Last year at the school presentation night they gave out three character awards as well as the academic, to the 90 odd kids in her grade – and yes she got one for ‘Effort and Perseverance through a Growth in Character’. And in her report card last year her Home Group teacher talked about the contribution she made to the class through her gentleness and kindness, and how much of a joy she was to have in the class.
What was the key thing for us? Understanding Defence Mode and what was Behind the Behaviour. From there we moved on to giving her a safe place. Loving her. Letting her be herself. Not sweating the small stuff. Being kind to myself. Having healthy boundaries. And it must be said, our school has been a great support, their ethos is truly to ensure every child can be their best, whatever that is.
However, not all is rosy. She still has challenges. But we both have insight now. We work together on her challenges, lovingly and gently. And she is obviously happy, which naturally makes my heart sing! She is proud to be an Aspie, because of all the special talents that gives her, and acknowledges the weaknesses she needs to work on (like we all have).
Even more good news - she is now helping my other (NT) daughter who is entering puberty and throwing some hormone-driven tantrums of her own…my older Aspie daughter helps her sister calm down and communicate from the perspective of one who is no longer angry but remembers how it felt.

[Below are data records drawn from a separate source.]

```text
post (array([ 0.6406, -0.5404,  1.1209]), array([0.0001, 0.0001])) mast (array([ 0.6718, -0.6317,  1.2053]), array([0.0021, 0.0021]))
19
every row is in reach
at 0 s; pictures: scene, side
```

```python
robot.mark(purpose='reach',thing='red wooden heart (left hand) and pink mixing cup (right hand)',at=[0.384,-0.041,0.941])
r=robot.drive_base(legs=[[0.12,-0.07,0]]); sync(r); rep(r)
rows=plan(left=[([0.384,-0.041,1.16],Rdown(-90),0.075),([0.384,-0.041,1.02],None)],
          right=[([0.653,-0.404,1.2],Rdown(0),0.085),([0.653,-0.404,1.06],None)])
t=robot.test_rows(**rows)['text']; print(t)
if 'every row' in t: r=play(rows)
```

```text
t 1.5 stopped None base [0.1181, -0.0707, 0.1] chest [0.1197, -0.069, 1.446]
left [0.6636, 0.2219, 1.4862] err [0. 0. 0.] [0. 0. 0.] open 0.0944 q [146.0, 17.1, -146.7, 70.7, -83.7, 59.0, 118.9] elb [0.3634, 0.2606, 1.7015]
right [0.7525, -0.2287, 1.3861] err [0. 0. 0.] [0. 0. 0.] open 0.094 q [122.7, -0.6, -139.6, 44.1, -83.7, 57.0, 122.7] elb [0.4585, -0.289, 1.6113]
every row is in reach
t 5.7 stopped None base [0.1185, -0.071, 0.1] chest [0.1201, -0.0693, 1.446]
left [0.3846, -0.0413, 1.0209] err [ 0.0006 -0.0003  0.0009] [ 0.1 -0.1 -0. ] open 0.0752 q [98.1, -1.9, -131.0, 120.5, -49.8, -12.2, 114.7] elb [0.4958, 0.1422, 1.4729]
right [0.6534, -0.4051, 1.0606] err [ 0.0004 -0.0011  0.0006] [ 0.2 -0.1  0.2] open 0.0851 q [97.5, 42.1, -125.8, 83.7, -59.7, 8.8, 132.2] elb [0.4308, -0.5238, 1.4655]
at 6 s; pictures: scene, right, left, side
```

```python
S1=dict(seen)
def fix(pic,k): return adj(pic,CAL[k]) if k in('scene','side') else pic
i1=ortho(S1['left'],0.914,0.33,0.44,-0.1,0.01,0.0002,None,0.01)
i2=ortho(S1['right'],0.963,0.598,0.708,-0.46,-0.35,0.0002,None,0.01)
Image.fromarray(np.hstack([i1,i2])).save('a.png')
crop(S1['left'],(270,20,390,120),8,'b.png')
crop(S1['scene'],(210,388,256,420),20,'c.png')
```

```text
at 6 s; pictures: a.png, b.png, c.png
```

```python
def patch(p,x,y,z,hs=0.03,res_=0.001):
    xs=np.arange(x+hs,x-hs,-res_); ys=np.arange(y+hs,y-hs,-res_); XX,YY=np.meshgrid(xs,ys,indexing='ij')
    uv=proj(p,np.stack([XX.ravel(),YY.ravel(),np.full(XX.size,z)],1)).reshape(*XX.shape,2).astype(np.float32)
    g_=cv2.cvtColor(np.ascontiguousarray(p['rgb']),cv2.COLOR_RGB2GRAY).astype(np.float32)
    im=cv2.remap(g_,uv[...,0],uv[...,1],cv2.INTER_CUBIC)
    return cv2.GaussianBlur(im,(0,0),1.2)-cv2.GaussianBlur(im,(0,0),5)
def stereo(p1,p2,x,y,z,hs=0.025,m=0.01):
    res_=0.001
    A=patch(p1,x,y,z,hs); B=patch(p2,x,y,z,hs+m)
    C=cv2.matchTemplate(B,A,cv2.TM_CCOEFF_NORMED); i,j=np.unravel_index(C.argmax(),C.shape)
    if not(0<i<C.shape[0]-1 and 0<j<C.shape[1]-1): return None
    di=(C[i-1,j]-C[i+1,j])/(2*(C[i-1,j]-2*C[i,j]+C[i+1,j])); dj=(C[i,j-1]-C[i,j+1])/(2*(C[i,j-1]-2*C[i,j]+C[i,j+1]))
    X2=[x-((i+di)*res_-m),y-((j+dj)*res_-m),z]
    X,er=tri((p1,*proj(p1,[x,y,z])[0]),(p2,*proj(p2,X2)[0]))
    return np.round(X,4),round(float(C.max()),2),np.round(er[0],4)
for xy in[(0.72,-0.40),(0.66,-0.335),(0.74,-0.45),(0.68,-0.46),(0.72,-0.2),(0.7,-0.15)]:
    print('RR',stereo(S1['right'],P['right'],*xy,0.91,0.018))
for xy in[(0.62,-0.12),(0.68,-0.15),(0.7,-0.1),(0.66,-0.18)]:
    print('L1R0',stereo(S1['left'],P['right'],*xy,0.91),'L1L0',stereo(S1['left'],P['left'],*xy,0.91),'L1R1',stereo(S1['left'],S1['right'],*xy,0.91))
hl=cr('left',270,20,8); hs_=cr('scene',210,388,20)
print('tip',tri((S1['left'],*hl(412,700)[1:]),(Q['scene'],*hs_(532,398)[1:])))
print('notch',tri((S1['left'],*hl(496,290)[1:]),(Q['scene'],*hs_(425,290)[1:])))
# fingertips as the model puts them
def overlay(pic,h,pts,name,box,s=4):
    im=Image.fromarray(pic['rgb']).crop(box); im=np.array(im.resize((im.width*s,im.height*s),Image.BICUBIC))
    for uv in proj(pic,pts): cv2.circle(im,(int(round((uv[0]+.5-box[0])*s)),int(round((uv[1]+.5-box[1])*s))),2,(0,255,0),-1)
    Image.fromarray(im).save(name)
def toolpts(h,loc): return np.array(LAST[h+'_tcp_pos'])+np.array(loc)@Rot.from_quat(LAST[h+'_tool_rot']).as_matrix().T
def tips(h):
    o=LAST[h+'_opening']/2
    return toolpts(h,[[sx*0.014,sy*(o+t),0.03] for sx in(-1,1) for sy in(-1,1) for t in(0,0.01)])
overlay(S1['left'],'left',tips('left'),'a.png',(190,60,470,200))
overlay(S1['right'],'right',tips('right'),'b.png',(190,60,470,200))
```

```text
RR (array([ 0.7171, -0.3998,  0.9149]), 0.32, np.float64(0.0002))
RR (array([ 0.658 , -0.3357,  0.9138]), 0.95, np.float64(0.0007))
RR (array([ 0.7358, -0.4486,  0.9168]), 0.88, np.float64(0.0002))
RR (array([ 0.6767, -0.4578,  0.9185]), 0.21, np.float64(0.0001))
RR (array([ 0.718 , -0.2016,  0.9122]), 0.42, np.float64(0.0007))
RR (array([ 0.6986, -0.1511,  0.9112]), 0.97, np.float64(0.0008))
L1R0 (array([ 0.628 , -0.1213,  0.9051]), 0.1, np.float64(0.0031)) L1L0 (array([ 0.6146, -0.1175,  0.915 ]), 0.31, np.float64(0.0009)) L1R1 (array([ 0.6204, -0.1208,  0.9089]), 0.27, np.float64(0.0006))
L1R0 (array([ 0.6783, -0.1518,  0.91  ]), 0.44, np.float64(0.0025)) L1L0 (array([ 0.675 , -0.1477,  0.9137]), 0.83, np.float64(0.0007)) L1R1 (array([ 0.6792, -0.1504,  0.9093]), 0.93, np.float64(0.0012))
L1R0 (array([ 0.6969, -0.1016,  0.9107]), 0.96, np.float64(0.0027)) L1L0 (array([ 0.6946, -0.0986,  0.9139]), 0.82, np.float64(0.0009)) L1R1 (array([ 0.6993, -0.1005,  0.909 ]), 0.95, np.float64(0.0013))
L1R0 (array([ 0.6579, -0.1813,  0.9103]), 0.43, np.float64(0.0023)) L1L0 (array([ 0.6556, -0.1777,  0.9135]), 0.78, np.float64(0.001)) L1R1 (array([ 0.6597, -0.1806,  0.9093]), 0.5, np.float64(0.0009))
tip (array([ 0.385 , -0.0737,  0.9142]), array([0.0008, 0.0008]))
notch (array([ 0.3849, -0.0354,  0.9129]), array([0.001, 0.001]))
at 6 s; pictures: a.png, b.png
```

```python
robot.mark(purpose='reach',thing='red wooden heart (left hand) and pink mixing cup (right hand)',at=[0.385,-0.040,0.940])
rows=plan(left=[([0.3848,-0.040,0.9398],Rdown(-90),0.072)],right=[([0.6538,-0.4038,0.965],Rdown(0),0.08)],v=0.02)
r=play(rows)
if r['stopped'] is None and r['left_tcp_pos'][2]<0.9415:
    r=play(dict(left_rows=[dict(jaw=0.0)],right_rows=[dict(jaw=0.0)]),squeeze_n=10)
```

I will be forever grateful to Aspergers Experts – the first ones to give me some hope, and the only ones to give me some understanding of what my daughter was going through, and some actual tools! I can’t over-state how much of a positive difference you have brought to the lives of my daughter and all who know and love her.
I wish you continued success in all that you do, and am so pleased to see your organization going from strength to strength.